I have always liked this Jane Austen quotation, and lately I know just how Mr. Bennet felt when he said it. The alternative title for this post should be, "They don't take any wooden nickels here!"
After school today I went to the market for eggs. If I have one successful transaction in the market, I should head straight home, but I never know when to quit. As I was heading back to the school with my bag of eggs, a pile of dried corn caught my eye. The vendors of dried beans, peas, and things rice have them in tubs or drywall buckets, or sometimes they make little piles of them on mats spread on the ground.
The corn looked more orange that John Cope's corn, the kernels a little bigger, the color of popcorn. I paused and said, "How much?" Thirty Gourdes for a two-cup container. How much for half the container? Fifteen Gourdes. I knew I had three 5-Gourde coins in my pocket, so I said I would take half a container's worth of her dried corn.
So while the vendor measured out a little bag of corn for me, I got out my three coins. I think of them as "nickels" but forty gourdes equal one U.S. dollar, so three 5 Gde. pieces equal about 40¢. I had them in my hand, but before I could give them to her, another woman a foot or two to the left of me started screaming and snatched that brown coin you see in the picture right out of my hand and threw it in the dirt.
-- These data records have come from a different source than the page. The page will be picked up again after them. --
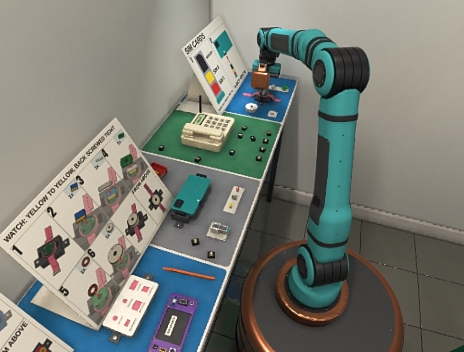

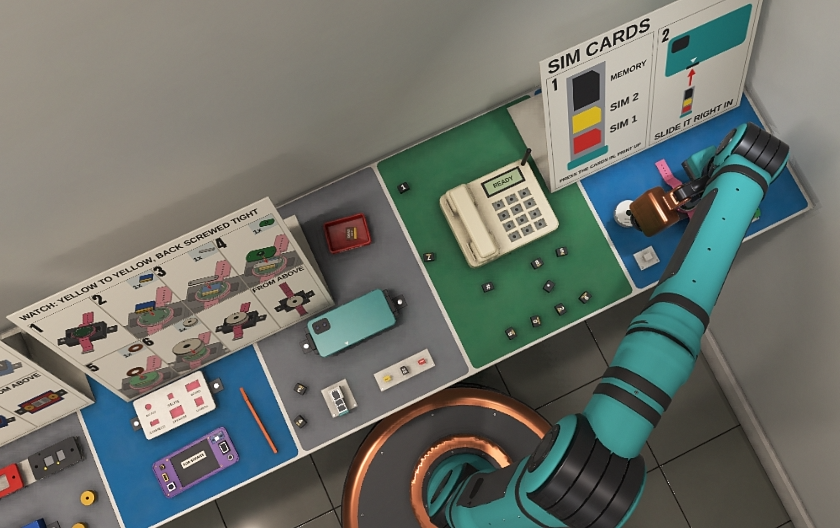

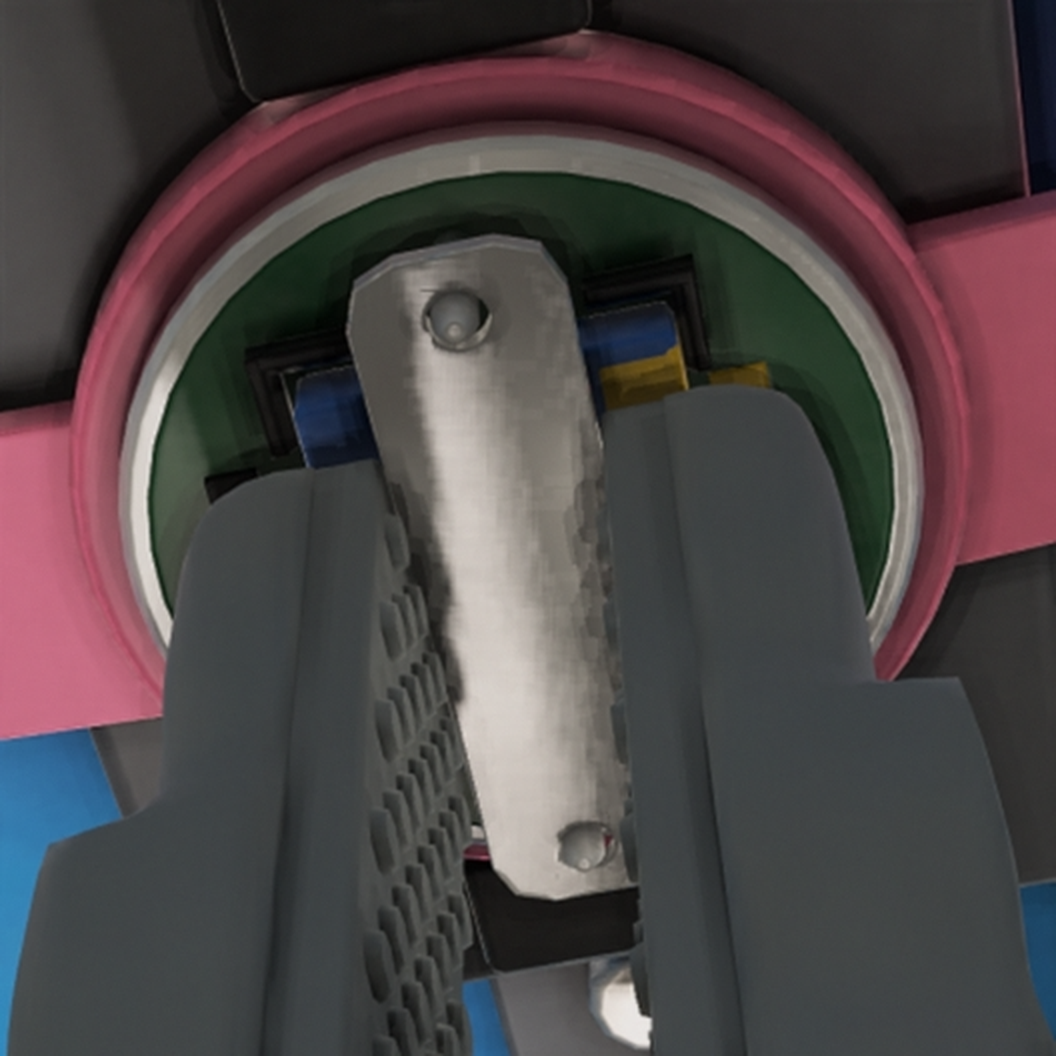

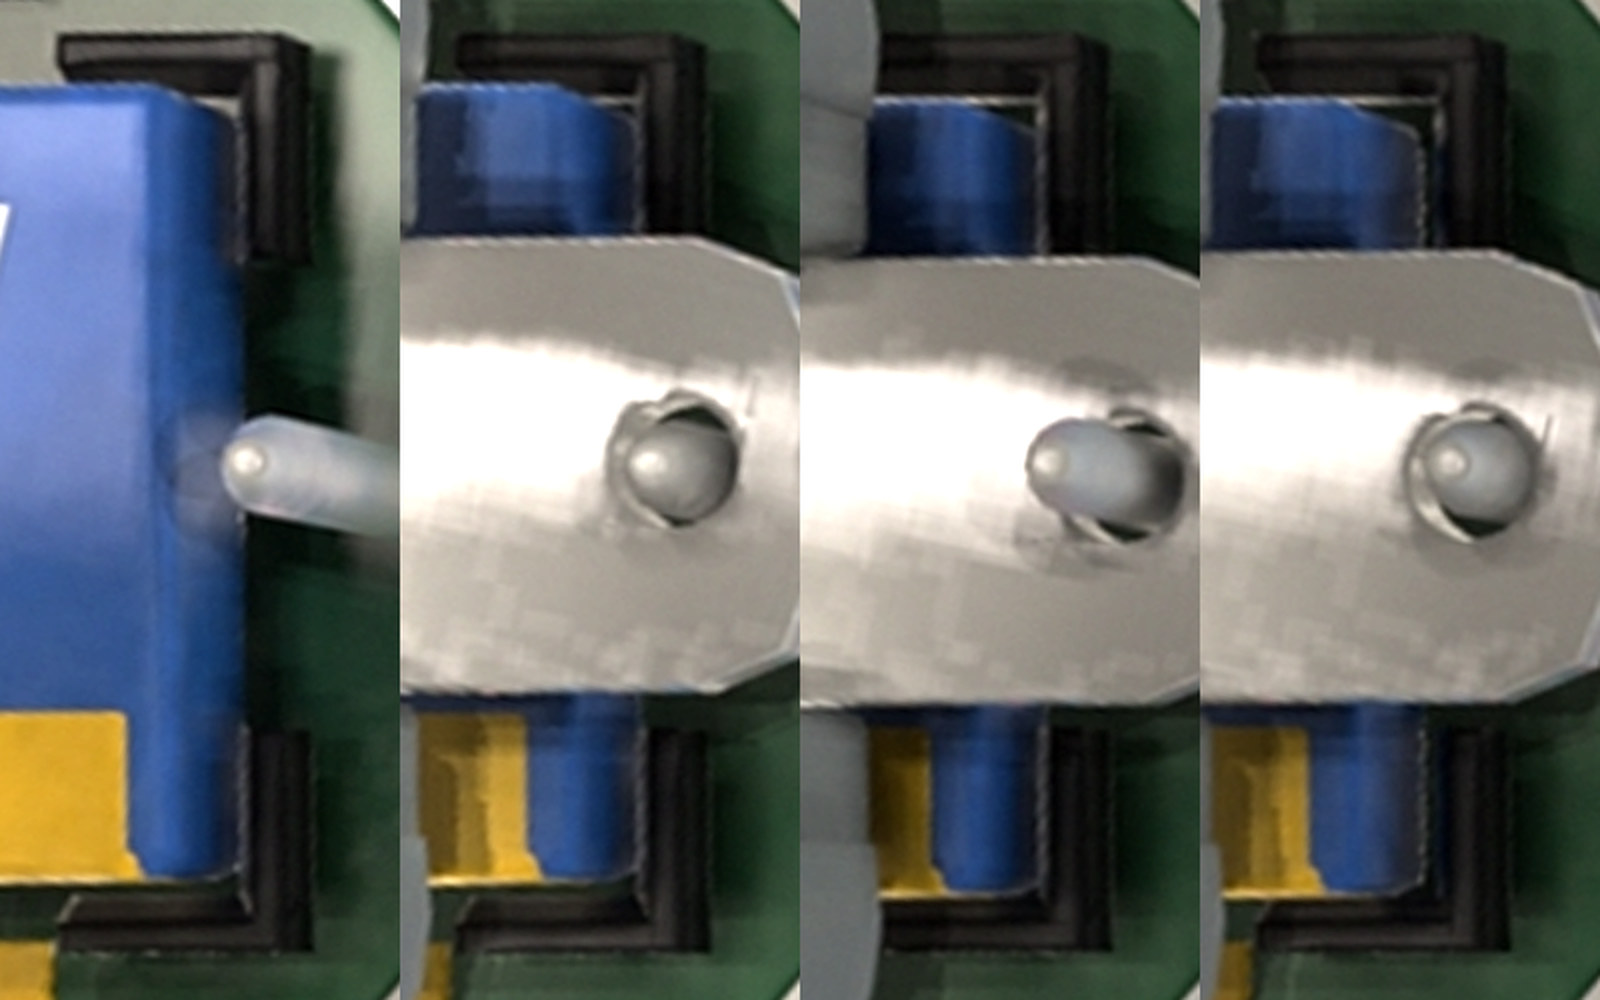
Actually, in the mud. And kept on screaming.
Ah, evidently not a good coin. But to me it looks like the others, what do I know? Her screeching got the other vendor in the spirit and the pair of them proceeded to tell me off for having the nerve to fob off my fake coins on honest Haitian market vendors like them! And of course a little crowd immediately huddled around, breathless for action.
I leaned down and picked up my nickel. That's a pretty good snapshot of it. I thought that one of the men behind me said something like, "It doesn't have a face." I looked at it and indeed it was smooth as glass. You could read all the inscriptions but only because they were a different color, and that, too, was wearing off. So I guessed that was the problem. The people gathering around kept saying, "It's no good."
So now we have an audience and Mrs. Vendor has her palm out for her other nickel. The problem is, all I have is a 50 Gourde note. So I hand her the note, (I know, you're all thinking, "Without getting your other coins back?! What were you thinking?") She takes my 50 and gives me a 20 and a 10. "Excuse me, I gave you 60 and you told me the corn was 15."
"Twenty Gourdes for the corn! You gave me 50, there's your 30." Something like that and a shrug. "You told me 15, and I gave you 60. You never gave me back my 2 coins." She pretended not to hear me.
That would probably have been the end of the story, but a nice man leaned in at this point and said, "What's the problem here?" in an authoritative tone. The vendor said, "She bought 20 Gourdes worth of corn." He turned to me, "How much did she tell you it was?" "15 Gourdes." "How much did you give her?" "Sixty- a 50 and 10 in change."
He said something to her and she grabbed back the 10 and gave me a 25 Gourde note in its place. I quickly walked away.
How much do you want to bet it's a fake?